Black Kitten at my front door

by Tammie
(Rio Rancho, NM)


INTRODUCTION


Tonight I was putting my 4 year old to bed when I heard muffled meowing. I thought it was our orange tabby, Ben, trapped in a room with a closed door. But there he was, sound asleep on the couch. So I looked around, trying to find the source of the manic crying and it was at my front door!

I opened the door and there was a small black kitten (about 4 or 5 months) with green eyes sitting at my doorset crying his little heart out. I freaked out a little bit and quickly shut the door. My 12 year old son asked what was wrong and I told him to open the door. He felt so bad for the kitten and said I needed to let him in (we have a forecast of snow tonight). I thought about it and agreed, I didn't want the little thing to freeze to death in the cold overnight temperatures. My 4 year old daughter quickly took a liking to him and was so excited she couldn't sleep. He liked her too and after exploring the house...settled in with her for the night. Those two have been sleeping together all close in bed since!

So...I have been doing a search of superstitions and myths related to black cats and the one I found most profound is the Scottish myth that if you find a black kitten on your front porch and let it into your house you will be welcomed with wealth and prosperity. Being a bit superstitious...I welcomed that idea.

BACK STORY

I have been struggling financially since May after being in a car accident in which I was not at fault at all. I was hit by a teenager going through a red light (after "spacing out") while I was making a left turn.

He was going about 45 mph and my car was totaled. I was also hurt in my neck and shoulder due to my airbag deploying and my car spinning after impact. I went through 3 months of physical therapy and was finally cleared by my physician but told that the injury is "chronic". I still experience pain in my left shoulder and neck and numbness in my right arm and hand.

Anywho...due to the accident and the fact that my vehicle was deemed a "total loss" I was (am) in financial straights. I have taken out a series of loans just to get by...but of course I struggle every month to get them paid on time. My rent is constantly late and I feel that I am always running to catch up. I know there is a settlement coming and I hope it is enough to pay everything off and offer me a fresh start.

RECENT EVENTS

So...I have done everything from going to confession and church regularly (I am a Catholic...not always a practicing one but recently a very active one) to saying the rosary every night and praying to Saint Jude. Nothing seemed to work to bring me the immediate help that I needed and I was honestly very frustrated.
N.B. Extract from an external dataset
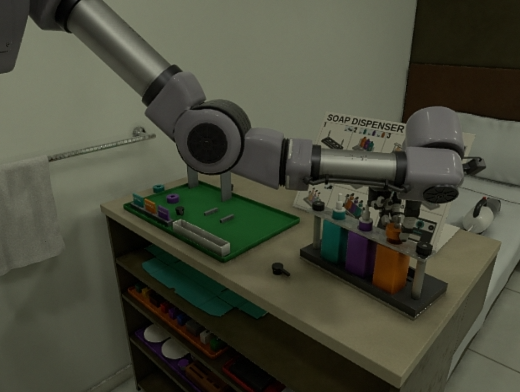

I couldn't understand why so many bad events were happening and why I was struggling so bad. I was divorced, working full time, going to school, taking care of my kids. I didn't do anything "bad" and it just seemed that everyone else was better off than me and I was just digging myself a hole. Even my ex-husband, who left me for someone else after the birth of our daughter, was thriving (after everyone told me he would get his comeuppance). What the heck was I doing wrong and why was the hole getting bigger and deeper?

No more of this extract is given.